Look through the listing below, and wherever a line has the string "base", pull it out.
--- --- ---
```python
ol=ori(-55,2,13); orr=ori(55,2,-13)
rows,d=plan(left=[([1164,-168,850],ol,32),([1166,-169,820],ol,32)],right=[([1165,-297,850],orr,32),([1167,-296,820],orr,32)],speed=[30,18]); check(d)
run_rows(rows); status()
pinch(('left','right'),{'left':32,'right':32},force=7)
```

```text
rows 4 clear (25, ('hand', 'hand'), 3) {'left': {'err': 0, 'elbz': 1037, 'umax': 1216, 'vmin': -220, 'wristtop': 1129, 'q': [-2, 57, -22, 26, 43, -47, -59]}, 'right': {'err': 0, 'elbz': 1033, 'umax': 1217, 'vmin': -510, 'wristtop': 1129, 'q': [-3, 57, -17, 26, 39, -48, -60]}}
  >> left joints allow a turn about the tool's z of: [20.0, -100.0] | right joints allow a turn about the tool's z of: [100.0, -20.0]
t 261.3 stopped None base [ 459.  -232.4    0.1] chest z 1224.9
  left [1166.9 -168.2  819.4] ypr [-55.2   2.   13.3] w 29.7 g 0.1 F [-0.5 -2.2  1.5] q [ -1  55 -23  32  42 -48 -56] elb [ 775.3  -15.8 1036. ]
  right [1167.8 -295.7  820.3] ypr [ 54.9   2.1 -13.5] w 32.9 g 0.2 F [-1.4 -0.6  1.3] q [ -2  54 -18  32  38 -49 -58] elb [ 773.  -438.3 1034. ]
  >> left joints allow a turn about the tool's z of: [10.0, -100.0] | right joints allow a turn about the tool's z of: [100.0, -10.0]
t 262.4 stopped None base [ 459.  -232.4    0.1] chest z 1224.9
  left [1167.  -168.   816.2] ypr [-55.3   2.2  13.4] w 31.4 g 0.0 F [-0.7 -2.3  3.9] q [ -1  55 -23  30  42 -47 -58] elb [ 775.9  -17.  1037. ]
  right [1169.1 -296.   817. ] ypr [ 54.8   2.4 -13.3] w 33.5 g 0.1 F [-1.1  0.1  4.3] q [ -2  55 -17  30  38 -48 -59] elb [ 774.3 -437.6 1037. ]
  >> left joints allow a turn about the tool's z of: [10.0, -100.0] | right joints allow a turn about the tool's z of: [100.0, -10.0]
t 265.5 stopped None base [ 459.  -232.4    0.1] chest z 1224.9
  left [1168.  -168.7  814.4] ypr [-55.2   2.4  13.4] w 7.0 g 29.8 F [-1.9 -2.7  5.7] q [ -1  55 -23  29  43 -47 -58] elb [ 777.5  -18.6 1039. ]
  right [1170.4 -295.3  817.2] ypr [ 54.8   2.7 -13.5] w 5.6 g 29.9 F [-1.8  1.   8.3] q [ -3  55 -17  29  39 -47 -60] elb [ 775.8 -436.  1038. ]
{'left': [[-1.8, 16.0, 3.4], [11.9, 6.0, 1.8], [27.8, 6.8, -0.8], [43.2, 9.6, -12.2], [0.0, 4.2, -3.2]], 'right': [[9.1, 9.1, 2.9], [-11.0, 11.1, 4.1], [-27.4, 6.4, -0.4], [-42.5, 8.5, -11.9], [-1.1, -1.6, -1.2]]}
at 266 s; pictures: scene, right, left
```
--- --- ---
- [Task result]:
t 261.3 stopped None base [ 459.  -232.4    0.1] chest z 1224.9
t 262.4 stopped None base [ 459.  -232.4    0.1] chest z 1224.9
t 265.5 stopped None base [ 459.  -232.4    0.1] chest z 1224.9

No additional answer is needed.